In article <6911 at helios.TAMU.EDU>, peram at cs.tamu.edu (Suresh B Peram) writes:
|>    I want to know where I can find the Super Block.
|>    Is the super block present on the disk ?  If yes,
|>    where does it start from ?

  It depends on the filesystem.  On Berkeley filesystems, I believe that
the first super block is in block eight of the disk, and, to quote from
the fsck(8) man page, "Block 32 is always an alternate super block."

  Also, you should be able to use "newfs -N filesystem-name" to find out
where newfs would place the super blocks when creating the filesystem
again; if you created the filesystem originally with newfs in a
reasonably standard manner, that should tell where other super blocks
are.  For example:

    % /etc/newfs -N hd0a
    Warning: inode blocks/cyl group (27) >= data blocks (15) in last
        cylinder group.

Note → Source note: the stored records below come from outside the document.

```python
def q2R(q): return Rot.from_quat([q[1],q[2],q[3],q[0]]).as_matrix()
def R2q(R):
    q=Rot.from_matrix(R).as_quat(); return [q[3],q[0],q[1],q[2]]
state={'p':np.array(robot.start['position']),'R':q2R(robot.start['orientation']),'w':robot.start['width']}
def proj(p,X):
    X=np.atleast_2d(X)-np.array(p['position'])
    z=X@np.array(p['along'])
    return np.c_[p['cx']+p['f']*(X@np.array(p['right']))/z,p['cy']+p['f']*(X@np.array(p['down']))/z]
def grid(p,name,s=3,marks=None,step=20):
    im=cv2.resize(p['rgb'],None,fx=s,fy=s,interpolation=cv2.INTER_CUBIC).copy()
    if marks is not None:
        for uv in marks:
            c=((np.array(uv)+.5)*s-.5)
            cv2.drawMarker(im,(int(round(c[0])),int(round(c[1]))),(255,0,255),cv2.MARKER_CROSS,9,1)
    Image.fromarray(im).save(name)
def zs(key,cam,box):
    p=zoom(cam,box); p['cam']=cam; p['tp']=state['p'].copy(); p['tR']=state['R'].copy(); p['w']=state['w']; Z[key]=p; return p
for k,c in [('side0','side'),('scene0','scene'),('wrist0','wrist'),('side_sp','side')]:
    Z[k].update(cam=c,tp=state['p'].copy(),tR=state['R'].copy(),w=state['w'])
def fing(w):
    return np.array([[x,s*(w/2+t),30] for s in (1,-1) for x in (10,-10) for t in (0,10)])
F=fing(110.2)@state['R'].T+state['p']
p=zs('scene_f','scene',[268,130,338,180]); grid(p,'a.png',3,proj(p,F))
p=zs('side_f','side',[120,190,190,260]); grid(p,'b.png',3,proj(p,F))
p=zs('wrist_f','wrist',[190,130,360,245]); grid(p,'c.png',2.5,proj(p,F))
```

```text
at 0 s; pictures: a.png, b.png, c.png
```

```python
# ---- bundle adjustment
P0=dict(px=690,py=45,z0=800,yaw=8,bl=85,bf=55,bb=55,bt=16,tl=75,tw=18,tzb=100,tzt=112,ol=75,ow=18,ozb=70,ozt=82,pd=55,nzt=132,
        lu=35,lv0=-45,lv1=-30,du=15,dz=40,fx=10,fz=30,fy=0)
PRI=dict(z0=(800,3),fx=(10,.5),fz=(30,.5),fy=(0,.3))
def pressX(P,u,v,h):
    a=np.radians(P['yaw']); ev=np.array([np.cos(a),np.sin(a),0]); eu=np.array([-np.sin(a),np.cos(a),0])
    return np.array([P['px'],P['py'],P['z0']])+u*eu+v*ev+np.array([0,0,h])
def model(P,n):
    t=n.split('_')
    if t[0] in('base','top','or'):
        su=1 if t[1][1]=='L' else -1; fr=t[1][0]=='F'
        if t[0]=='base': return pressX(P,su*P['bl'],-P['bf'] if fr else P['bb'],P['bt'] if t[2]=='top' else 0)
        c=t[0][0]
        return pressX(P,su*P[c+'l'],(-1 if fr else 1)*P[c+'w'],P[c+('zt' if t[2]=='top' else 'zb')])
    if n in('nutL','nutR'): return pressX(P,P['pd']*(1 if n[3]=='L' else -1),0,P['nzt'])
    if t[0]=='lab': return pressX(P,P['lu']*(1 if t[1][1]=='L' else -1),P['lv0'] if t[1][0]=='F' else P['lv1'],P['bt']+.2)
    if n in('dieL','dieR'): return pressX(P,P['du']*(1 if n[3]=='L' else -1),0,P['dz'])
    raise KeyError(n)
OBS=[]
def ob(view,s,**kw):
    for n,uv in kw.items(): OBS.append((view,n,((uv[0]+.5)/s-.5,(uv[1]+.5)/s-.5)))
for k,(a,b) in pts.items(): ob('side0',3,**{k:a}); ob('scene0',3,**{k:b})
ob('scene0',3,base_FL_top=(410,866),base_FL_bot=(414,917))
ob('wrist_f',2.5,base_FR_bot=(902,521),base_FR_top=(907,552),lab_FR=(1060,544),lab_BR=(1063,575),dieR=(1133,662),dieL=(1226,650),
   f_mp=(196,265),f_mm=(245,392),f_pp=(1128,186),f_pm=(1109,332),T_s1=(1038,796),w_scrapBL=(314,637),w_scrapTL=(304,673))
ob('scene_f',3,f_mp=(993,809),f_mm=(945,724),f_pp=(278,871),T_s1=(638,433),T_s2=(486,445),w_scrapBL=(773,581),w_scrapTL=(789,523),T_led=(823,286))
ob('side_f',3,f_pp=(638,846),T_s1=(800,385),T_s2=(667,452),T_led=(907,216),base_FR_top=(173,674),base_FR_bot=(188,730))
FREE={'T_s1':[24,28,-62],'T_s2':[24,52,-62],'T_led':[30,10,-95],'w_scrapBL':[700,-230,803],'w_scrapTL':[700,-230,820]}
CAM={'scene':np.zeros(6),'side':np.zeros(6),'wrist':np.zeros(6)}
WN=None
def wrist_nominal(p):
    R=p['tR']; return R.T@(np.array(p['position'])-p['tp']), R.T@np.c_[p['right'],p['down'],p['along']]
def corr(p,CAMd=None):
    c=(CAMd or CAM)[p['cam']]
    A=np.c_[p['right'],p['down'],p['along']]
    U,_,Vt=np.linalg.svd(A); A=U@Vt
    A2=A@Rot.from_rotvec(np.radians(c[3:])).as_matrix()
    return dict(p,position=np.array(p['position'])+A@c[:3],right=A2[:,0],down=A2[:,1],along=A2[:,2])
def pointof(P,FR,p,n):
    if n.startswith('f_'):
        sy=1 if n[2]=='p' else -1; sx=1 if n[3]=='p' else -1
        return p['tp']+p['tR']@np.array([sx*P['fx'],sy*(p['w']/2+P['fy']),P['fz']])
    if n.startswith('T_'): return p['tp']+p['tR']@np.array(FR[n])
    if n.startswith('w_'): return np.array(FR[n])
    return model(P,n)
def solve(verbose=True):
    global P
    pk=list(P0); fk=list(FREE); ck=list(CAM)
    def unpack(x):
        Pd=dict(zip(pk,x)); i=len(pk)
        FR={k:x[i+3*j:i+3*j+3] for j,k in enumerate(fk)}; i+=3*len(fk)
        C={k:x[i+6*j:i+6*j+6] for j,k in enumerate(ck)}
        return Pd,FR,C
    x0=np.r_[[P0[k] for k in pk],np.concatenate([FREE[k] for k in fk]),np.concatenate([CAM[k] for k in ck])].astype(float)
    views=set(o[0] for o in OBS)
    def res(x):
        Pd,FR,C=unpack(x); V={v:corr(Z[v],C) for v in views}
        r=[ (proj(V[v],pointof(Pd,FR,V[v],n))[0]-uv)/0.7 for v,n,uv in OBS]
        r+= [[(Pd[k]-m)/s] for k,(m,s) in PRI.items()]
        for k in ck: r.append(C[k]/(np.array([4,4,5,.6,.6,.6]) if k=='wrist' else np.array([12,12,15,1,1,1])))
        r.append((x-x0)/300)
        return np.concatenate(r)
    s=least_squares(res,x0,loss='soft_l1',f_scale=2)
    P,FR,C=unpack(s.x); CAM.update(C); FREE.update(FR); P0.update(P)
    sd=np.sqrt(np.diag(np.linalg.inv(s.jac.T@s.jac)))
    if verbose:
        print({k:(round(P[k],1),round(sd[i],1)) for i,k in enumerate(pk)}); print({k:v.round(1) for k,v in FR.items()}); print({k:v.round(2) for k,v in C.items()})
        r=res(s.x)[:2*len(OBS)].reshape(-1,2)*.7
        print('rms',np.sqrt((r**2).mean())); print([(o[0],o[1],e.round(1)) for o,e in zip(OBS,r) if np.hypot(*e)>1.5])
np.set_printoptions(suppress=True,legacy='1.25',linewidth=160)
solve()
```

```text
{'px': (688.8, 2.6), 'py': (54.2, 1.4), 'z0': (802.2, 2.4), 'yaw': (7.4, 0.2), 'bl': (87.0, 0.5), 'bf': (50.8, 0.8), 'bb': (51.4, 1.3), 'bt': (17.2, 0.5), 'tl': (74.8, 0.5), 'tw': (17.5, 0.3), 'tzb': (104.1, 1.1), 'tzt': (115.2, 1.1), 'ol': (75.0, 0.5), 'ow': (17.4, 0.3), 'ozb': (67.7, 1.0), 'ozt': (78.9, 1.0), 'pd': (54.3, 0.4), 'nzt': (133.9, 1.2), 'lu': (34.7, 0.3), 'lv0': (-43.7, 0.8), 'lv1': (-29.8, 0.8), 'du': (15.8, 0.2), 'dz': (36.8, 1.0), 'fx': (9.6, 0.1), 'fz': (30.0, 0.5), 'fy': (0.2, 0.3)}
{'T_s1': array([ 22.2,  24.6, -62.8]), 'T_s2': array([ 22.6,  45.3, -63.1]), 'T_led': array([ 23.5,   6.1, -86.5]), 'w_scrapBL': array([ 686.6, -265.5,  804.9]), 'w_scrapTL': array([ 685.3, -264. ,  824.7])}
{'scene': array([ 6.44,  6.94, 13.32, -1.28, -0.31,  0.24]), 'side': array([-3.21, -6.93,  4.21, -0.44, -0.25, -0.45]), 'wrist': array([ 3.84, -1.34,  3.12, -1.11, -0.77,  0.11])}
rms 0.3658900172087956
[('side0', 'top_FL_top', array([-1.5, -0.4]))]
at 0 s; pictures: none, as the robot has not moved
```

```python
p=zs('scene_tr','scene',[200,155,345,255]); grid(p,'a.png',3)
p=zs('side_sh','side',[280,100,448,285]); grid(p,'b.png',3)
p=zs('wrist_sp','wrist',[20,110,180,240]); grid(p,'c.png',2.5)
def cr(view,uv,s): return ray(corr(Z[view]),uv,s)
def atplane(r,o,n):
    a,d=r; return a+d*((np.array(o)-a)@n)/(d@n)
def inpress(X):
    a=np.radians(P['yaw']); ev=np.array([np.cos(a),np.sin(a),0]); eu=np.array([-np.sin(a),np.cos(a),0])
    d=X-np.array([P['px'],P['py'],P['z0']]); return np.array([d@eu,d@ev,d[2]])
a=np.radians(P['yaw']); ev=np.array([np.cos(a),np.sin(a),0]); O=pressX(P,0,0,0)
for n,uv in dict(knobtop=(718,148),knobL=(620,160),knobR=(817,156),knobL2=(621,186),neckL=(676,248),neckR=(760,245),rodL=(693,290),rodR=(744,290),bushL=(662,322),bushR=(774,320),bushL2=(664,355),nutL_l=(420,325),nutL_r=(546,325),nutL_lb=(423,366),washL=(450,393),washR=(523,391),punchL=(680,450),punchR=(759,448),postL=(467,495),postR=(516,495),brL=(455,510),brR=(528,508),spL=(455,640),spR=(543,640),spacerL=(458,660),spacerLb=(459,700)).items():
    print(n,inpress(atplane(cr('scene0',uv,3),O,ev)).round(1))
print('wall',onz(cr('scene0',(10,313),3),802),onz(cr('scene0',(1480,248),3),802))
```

This implies 244 sector(s) cannot be allocated.
    /dev/rhd0a:     15680 sectors in 64 cylinders of 7 tracks, 35
sectors
            8.0Mb in 4 cyl groups (16 c/g, 2.01Mb/g, 704 i/g)
    super-block backups (for fsck -b#) at:
     32, 4000, 7968, 11936,

If you're concerned about doing something bad accidentally with newfs
and screwing up the disk, then temporarily make newfs setgid to whatever
group owns your disks, and make the disks group-readable but not
group-writeable, and then run the newfs commands as someone other than
root.  If newfs doesn't have the access, it can't clobber the disks....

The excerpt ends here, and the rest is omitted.